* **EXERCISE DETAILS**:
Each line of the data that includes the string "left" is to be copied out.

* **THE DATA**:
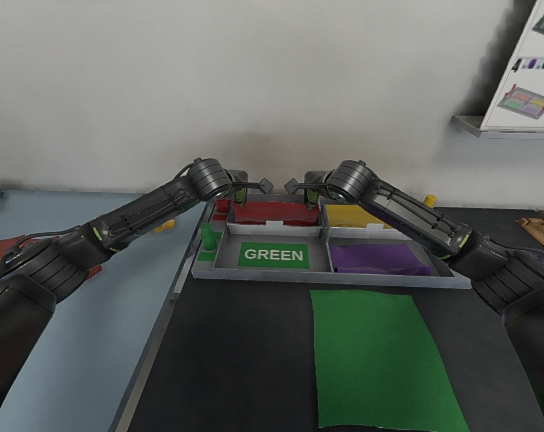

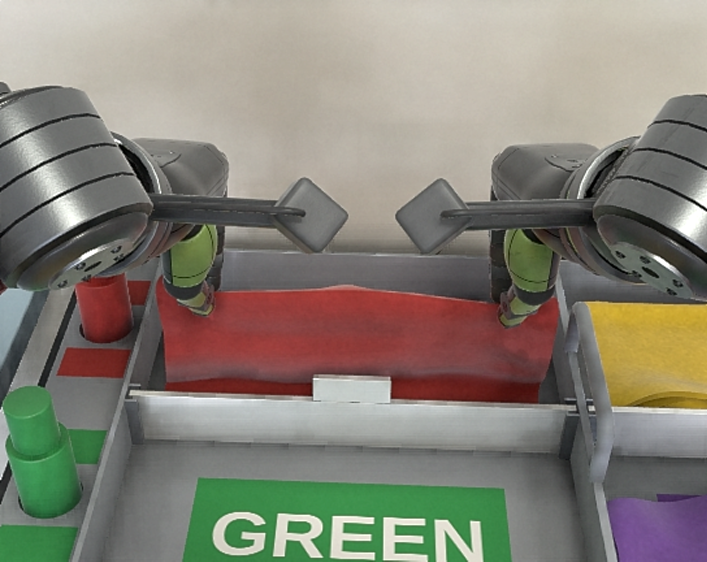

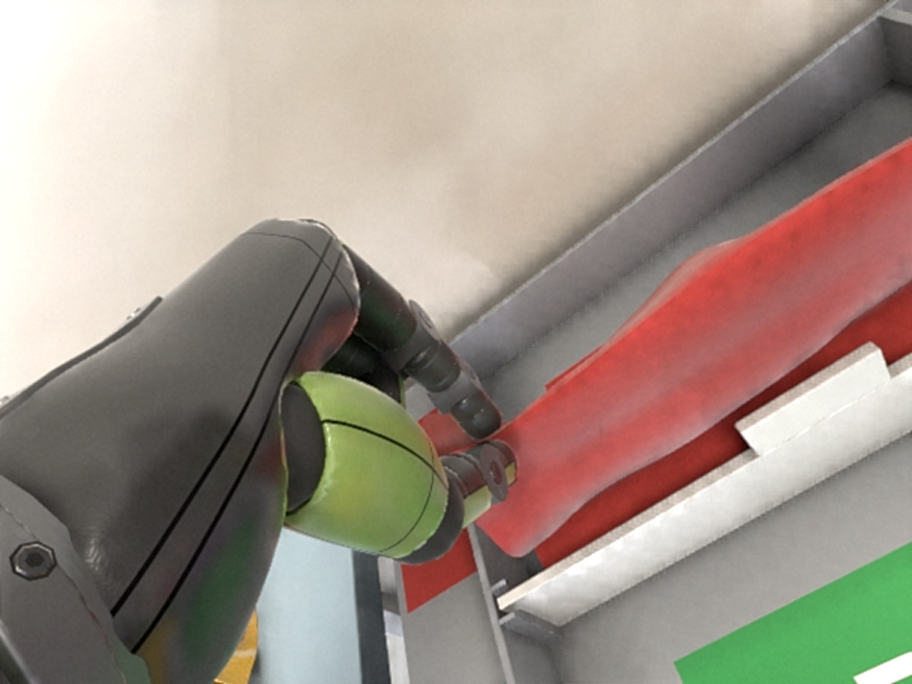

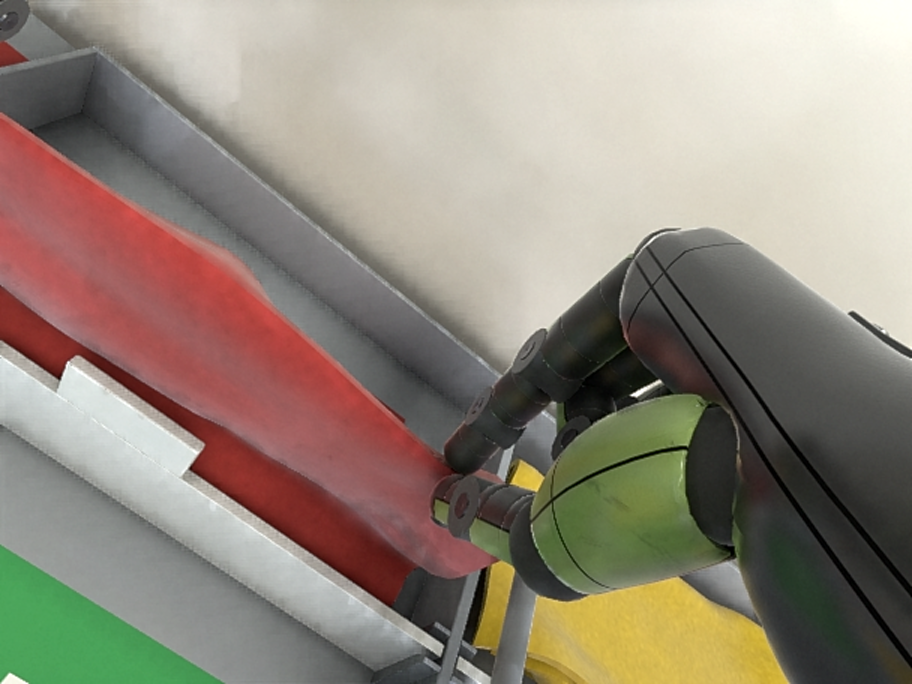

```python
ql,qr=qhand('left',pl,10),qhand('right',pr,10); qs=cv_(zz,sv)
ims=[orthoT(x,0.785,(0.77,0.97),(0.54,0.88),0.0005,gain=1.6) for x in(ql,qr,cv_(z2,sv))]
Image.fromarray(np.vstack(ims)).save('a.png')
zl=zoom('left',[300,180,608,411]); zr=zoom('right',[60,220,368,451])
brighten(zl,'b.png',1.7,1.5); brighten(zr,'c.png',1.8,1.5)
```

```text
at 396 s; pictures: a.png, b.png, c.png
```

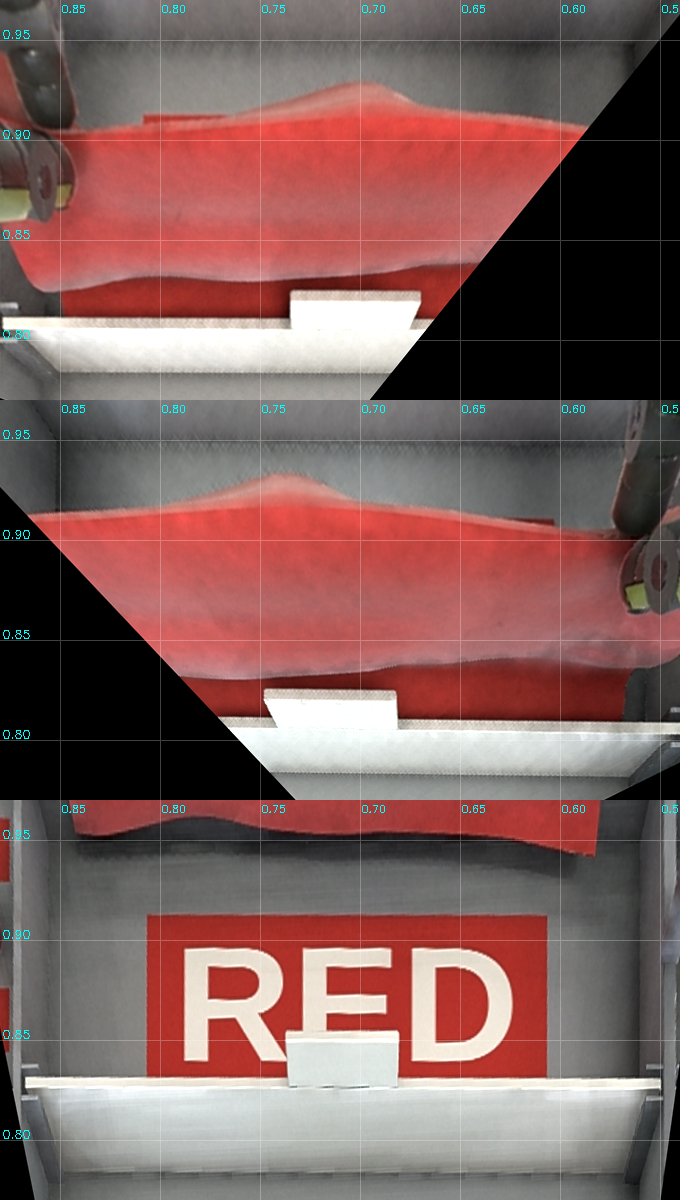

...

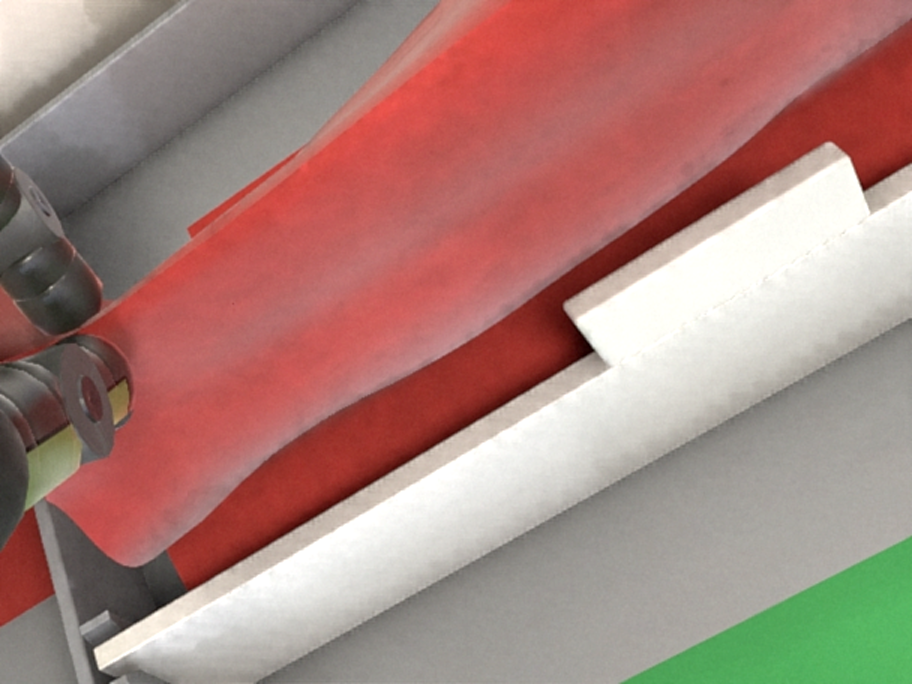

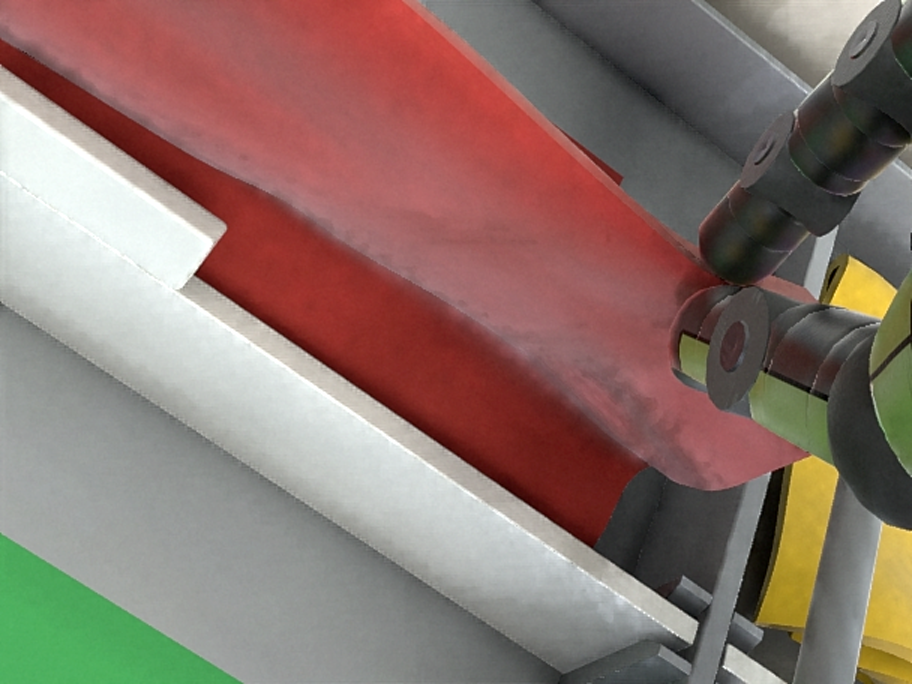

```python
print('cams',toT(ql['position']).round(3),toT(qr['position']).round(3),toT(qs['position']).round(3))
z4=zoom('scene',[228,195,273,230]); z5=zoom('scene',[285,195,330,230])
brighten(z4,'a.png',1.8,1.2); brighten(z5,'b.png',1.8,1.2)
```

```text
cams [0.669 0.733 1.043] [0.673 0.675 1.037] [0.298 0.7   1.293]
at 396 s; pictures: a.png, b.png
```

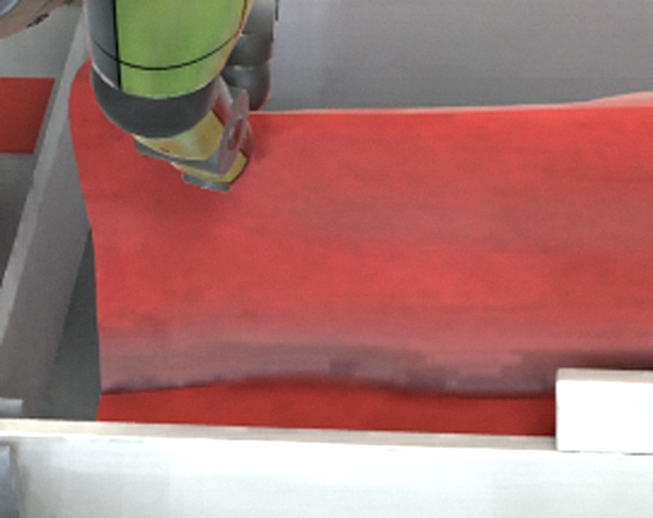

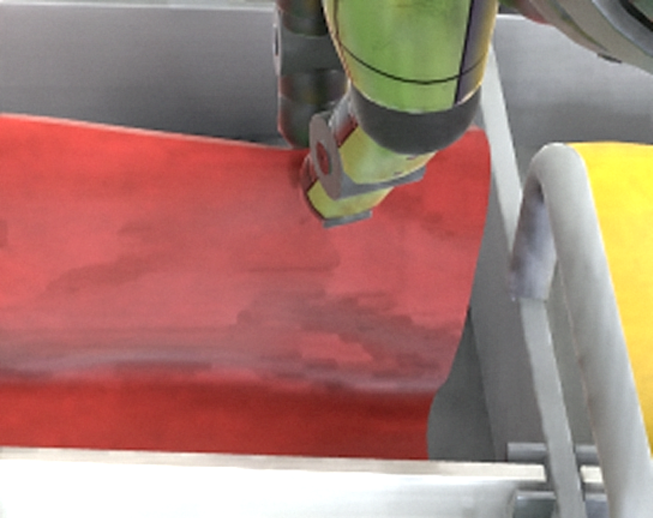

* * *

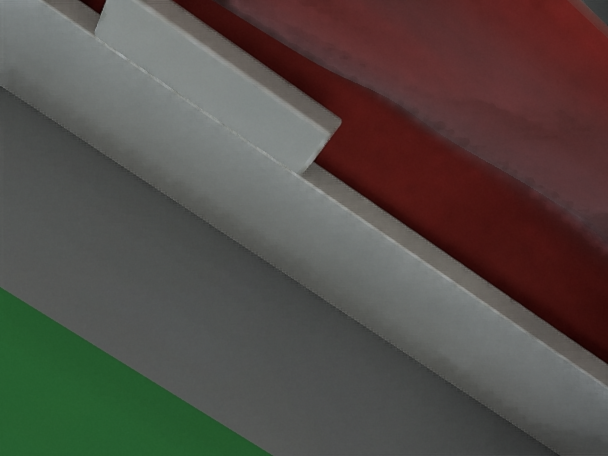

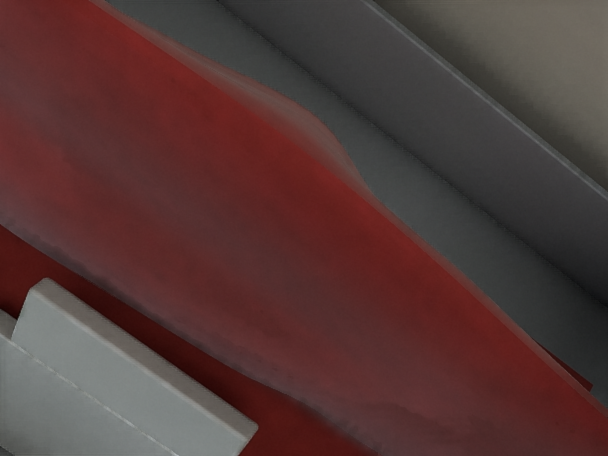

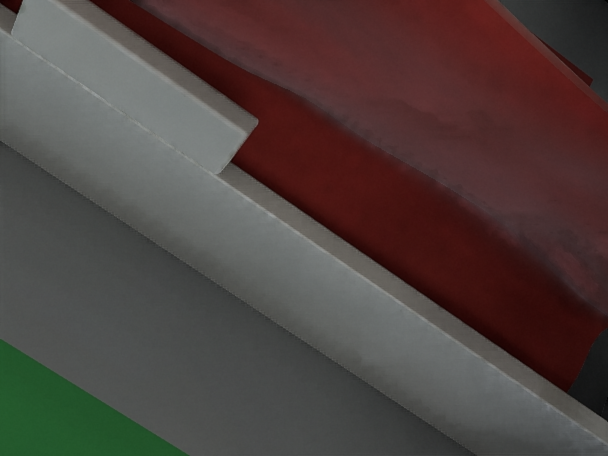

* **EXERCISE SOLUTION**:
ql,qr=qhand('left',pl,10),qhand('right',pr,10); qs=cv_(zz,sv)
zl=zoom('left',[300,180,608,411]); zr=zoom('right',[60,220,368,451])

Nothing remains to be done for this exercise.